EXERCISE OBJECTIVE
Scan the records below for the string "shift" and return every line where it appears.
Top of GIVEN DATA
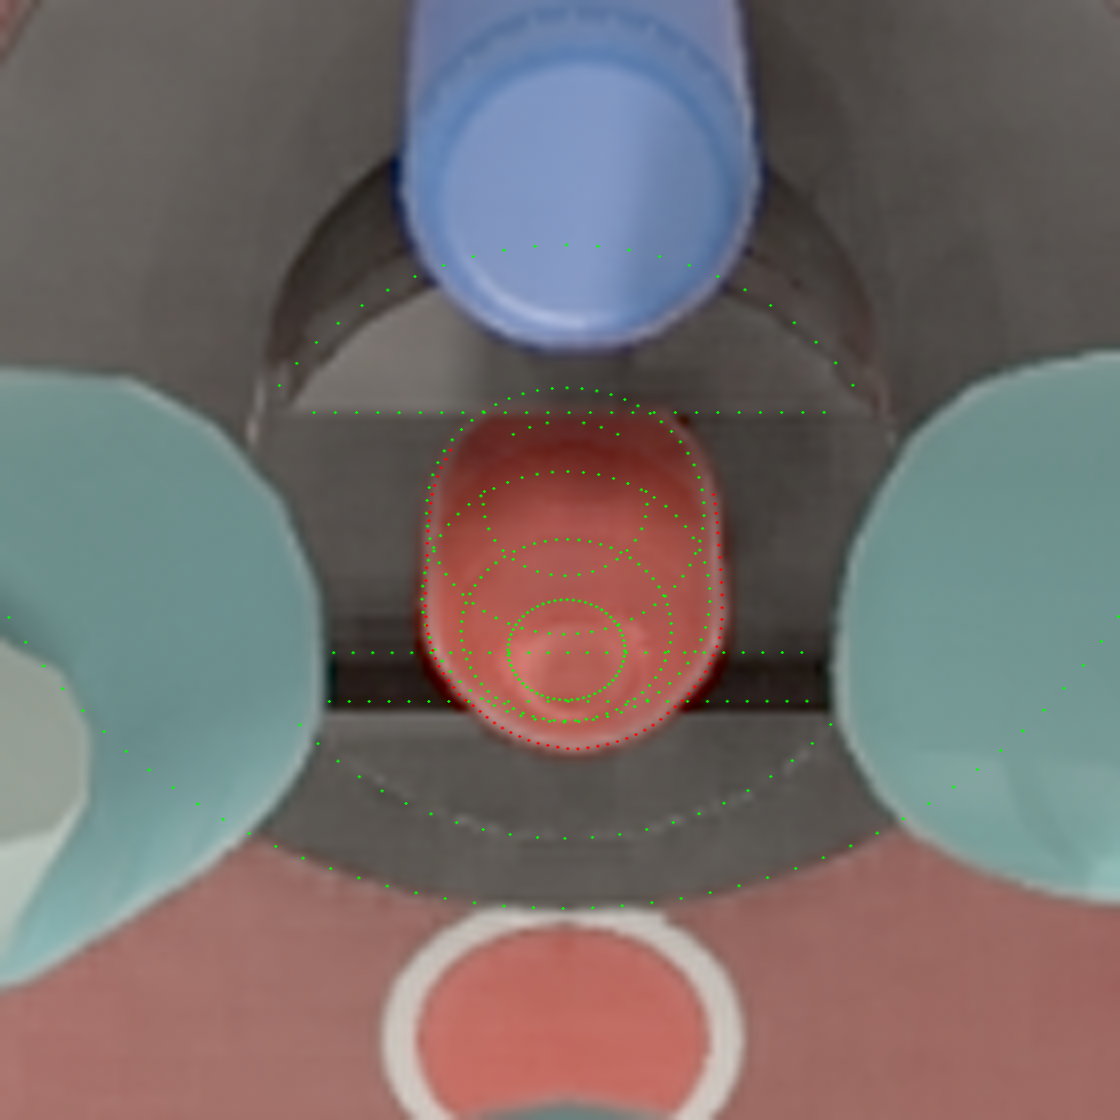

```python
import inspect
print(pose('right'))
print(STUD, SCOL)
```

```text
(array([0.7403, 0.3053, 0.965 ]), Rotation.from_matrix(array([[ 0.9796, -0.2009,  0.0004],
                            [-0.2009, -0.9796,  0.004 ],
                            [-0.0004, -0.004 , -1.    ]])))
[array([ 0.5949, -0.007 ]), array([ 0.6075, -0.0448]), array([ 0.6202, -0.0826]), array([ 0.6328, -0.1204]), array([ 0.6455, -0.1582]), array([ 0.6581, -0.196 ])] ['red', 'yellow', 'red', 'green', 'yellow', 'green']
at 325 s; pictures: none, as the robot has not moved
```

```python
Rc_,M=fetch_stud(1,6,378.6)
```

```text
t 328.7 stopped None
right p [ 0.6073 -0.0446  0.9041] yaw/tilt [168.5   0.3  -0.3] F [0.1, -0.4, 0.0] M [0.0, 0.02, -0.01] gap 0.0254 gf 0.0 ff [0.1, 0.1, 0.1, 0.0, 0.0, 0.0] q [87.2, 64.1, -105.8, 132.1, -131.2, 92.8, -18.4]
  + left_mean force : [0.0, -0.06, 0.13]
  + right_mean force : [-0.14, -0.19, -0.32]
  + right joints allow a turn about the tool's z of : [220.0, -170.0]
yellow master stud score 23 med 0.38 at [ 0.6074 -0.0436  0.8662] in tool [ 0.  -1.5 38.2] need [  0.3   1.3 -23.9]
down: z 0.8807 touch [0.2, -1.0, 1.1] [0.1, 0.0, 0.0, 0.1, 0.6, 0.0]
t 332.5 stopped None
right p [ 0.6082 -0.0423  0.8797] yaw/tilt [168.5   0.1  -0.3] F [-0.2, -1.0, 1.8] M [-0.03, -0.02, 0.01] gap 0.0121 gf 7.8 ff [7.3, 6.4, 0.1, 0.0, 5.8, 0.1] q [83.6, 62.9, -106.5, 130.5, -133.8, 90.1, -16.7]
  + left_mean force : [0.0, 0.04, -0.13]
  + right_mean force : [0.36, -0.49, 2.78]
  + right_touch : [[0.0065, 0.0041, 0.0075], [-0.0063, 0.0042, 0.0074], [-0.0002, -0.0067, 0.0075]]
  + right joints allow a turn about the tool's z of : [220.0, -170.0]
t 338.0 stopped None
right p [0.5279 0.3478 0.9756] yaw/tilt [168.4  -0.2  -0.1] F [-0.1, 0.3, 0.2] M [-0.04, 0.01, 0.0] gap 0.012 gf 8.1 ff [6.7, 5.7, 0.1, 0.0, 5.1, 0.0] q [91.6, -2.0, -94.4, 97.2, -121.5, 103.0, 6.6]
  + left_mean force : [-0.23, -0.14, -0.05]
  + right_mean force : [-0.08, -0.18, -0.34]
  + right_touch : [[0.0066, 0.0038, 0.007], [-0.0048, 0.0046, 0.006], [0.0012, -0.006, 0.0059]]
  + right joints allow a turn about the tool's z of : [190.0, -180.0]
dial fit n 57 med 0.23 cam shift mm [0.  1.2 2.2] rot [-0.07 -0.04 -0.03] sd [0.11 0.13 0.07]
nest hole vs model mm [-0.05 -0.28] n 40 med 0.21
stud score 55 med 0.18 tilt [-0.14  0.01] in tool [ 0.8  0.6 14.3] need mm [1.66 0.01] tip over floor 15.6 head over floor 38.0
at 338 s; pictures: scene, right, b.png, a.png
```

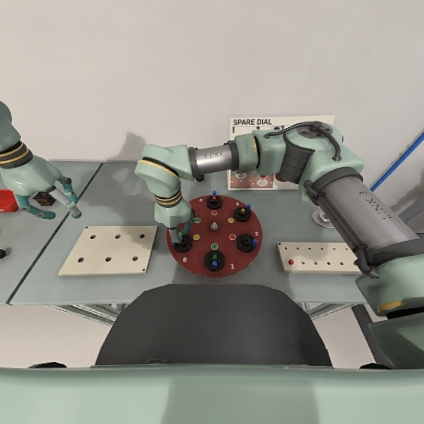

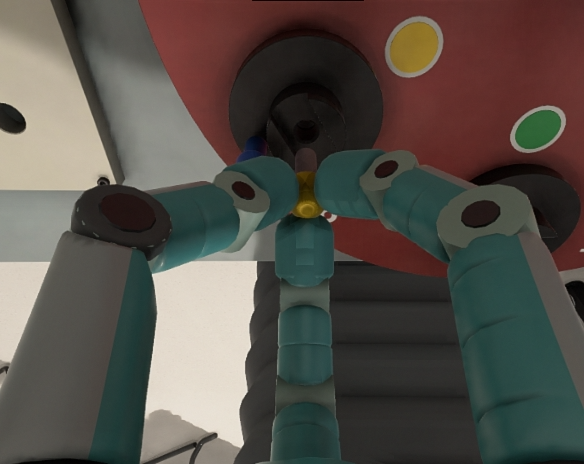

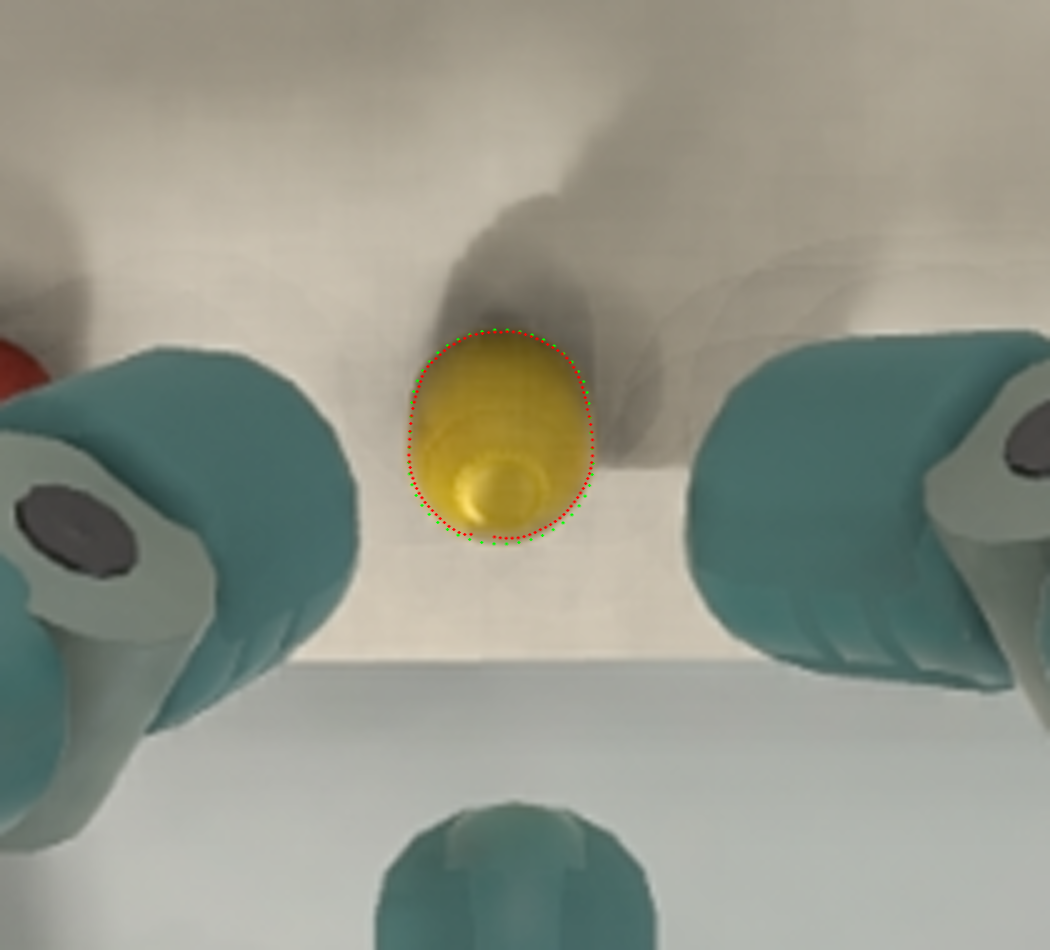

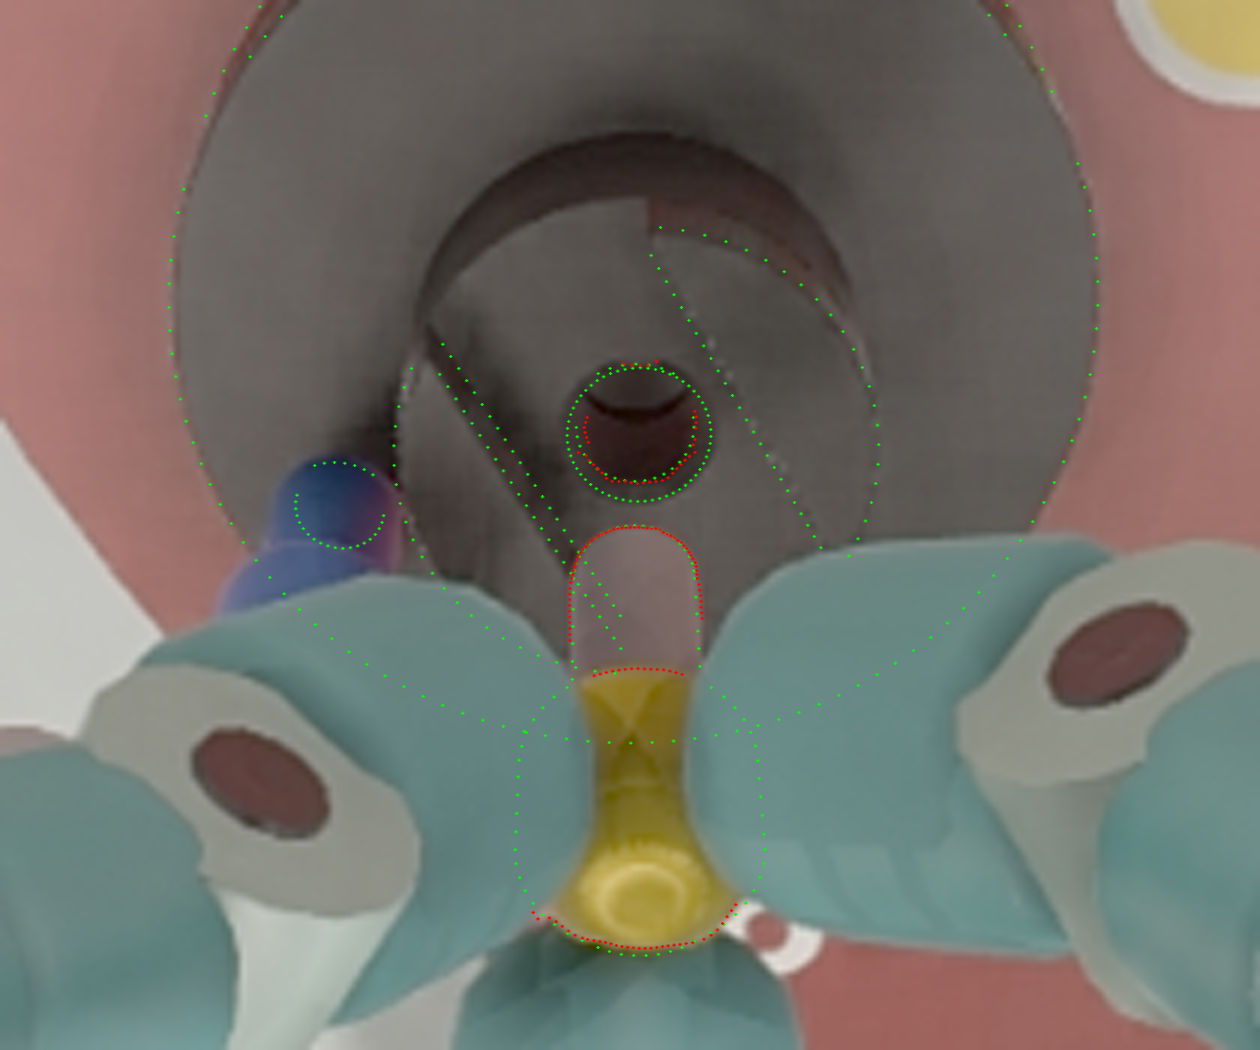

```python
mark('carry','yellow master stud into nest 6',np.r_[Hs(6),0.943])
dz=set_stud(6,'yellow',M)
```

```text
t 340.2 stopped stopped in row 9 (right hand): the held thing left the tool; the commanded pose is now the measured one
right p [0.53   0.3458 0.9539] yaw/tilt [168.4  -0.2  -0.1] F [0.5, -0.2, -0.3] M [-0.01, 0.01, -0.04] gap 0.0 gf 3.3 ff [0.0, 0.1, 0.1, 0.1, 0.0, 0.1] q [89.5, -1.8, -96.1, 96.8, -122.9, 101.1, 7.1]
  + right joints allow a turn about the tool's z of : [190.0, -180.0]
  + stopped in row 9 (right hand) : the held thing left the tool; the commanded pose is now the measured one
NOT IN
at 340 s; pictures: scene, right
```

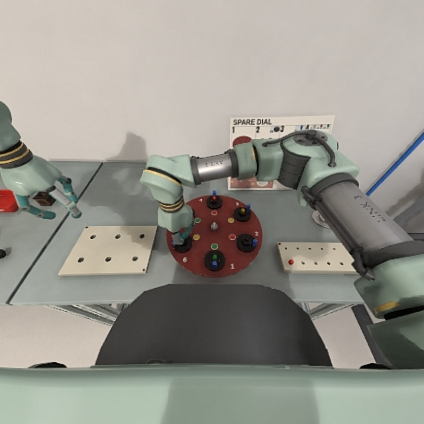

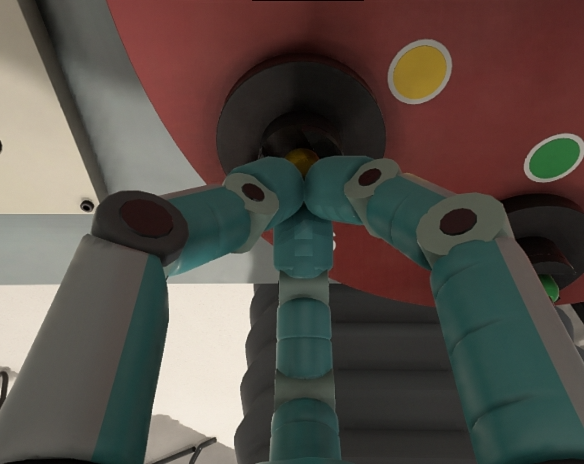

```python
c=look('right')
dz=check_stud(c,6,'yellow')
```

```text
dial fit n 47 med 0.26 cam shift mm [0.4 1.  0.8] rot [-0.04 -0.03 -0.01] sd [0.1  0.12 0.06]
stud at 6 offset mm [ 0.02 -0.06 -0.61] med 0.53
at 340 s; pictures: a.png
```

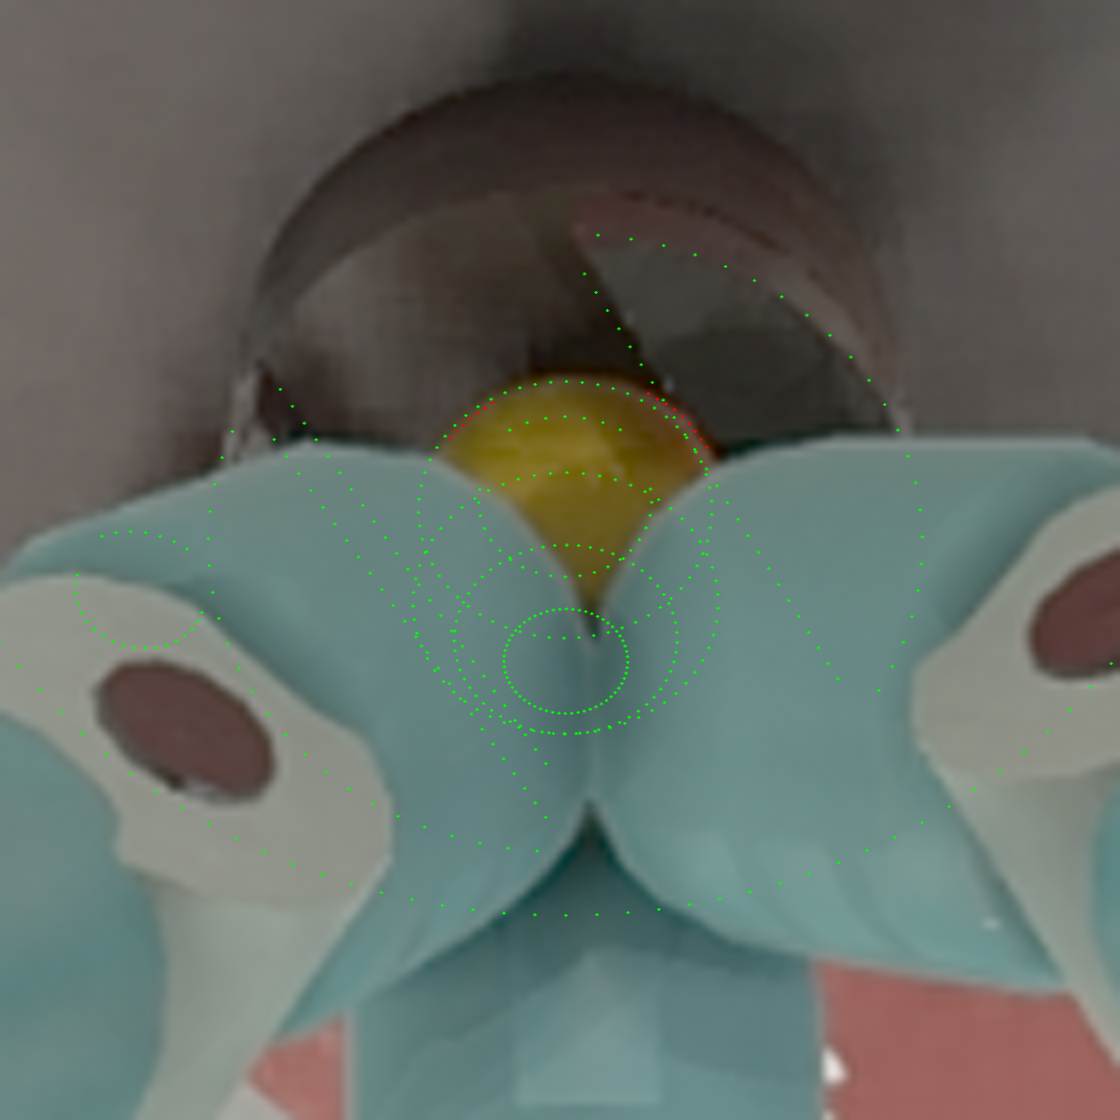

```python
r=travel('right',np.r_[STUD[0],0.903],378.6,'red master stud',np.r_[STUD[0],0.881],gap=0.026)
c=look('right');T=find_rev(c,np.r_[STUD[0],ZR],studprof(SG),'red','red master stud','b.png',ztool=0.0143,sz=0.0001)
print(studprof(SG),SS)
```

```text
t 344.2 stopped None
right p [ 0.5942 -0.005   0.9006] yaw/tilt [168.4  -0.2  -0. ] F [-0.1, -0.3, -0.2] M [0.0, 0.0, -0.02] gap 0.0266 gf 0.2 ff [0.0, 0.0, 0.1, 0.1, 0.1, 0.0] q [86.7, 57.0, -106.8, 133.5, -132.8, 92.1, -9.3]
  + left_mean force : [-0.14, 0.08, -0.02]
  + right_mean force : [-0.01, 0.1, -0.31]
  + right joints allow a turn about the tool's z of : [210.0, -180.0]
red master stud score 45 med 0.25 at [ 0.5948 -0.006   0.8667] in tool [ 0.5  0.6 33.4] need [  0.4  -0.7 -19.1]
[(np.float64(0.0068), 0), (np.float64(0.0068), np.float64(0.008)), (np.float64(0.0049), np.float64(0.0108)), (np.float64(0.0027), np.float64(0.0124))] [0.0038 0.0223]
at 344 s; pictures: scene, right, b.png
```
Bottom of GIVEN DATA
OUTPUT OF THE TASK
dial fit n 57 med 0.23 cam shift mm [0.  1.2 2.2] rot [-0.07 -0.04 -0.03] sd [0.11 0.13 0.07]
dial fit n 47 med 0.26 cam shift mm [0.4 1.  0.8] rot [-0.04 -0.03 -0.01] sd [0.1  0.12 0.06]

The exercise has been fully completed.